The one I found in Camden does (or at least did the last time
I was there) serve Magic Mushroom tea, and allows customers to
sit down and light-up. As long as they are not too long, or preventing
others from sitting down to drink their tea. They also sell £10
baggies of Skunk. They only advertise the tea, but entering a
head shop in a part of London like Camden that serves such tea,
and seeing people smoking joints one is soon led to the conclusion
that even if they don’t sell weed, then someone will know
where to acquire some locally.
I soon started commuting to London as often as
possible, to get me some of this venerable herb. After a while
I met the Owner, and asked him if I came up with a business plan
for a coffee shop, he would have a look at it. He agreed and
after the shop closed for the day, I joined him and the shop’s
staff for a drink and odd game of table-football over the road.
The next day I was hired. (On a trial-period) They had told me
that they were setting up another coffee shop down the road.

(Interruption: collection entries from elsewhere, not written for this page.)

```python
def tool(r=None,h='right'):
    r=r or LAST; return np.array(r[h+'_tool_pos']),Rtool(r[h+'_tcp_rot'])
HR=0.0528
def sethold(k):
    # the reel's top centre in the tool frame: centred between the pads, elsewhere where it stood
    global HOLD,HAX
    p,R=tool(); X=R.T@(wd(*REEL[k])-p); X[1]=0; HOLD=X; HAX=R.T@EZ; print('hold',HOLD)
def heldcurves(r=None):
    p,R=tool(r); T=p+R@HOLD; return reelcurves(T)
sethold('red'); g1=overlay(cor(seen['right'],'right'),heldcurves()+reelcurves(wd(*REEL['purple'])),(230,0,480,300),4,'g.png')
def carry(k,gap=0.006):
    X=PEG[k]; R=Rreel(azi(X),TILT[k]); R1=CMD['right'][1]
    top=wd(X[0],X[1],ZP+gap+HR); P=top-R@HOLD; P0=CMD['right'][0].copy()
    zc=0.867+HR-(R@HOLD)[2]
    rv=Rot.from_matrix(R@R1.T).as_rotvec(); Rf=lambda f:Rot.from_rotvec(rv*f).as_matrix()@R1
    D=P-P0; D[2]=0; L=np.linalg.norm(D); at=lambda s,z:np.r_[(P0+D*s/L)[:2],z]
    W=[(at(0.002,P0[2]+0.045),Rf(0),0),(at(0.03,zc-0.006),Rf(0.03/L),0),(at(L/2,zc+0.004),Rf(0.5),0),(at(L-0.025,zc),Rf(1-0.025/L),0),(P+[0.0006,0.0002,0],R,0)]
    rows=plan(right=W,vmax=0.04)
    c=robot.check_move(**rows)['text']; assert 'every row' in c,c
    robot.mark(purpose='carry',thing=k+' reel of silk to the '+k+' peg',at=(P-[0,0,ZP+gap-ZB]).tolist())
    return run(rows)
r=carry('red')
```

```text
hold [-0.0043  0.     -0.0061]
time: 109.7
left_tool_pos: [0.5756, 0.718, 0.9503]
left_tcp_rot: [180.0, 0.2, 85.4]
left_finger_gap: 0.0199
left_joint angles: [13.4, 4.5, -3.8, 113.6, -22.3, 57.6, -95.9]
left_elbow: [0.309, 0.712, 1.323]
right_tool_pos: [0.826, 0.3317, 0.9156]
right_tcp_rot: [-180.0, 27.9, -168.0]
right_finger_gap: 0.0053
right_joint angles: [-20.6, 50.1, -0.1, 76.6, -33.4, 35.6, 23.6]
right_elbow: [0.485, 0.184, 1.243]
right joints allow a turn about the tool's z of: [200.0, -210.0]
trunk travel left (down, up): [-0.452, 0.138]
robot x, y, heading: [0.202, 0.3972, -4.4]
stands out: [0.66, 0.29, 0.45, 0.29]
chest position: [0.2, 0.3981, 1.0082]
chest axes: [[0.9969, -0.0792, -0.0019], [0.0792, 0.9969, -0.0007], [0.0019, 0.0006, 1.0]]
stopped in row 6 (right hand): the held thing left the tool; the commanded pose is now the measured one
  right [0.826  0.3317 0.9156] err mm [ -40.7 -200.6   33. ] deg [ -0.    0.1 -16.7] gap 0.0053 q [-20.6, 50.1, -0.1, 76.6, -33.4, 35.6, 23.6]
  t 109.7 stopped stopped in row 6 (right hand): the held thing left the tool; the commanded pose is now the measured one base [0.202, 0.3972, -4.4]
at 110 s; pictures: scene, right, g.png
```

Well all thoughts of a business plan went out the proverbial
window and I was well chuffed at having the opportunity to help
out (I had heard people being turned-down upon asking for work,
and had been slightly discouraged previously at hearing that.(There
were so many people wanting to work there.) I chatted with a
girl who worked in another shop owned by this guy, who warned
me that I’d be put through my paces.
Next morning I woke up early to make sure I’d
get to “work” on time. I arrived and started when
the Boss arrived. The job was to do up another downstairs from
the highstreet shop. My 1st task was clearing up a large storage
area, that was through a doorway. I had to stoop-double to fit,
and I’m not a particularly tall person. After the cleaning
I had to move some large heavy beams. I found this awkward, and
was pushing them into place. I was told to chuck them and after
a small break and smoke of some “Durban Poison” resumed
work with a fresh boost of energy. I started “chucking” the
beams which made a good solid “Thwack!” sound when
I threw them just right. I thought I heard the other people laughing
and/or cheering when I threw them well. Maybe this was in my
head and imagined. I’m not sure as the door was shut. I
then moved onto helping sweep/tidy the shop floor and I was to
sweep in a very precise way. This was quiet tiring, and they
kept yelling at me to do better, almost as if I was in the Army.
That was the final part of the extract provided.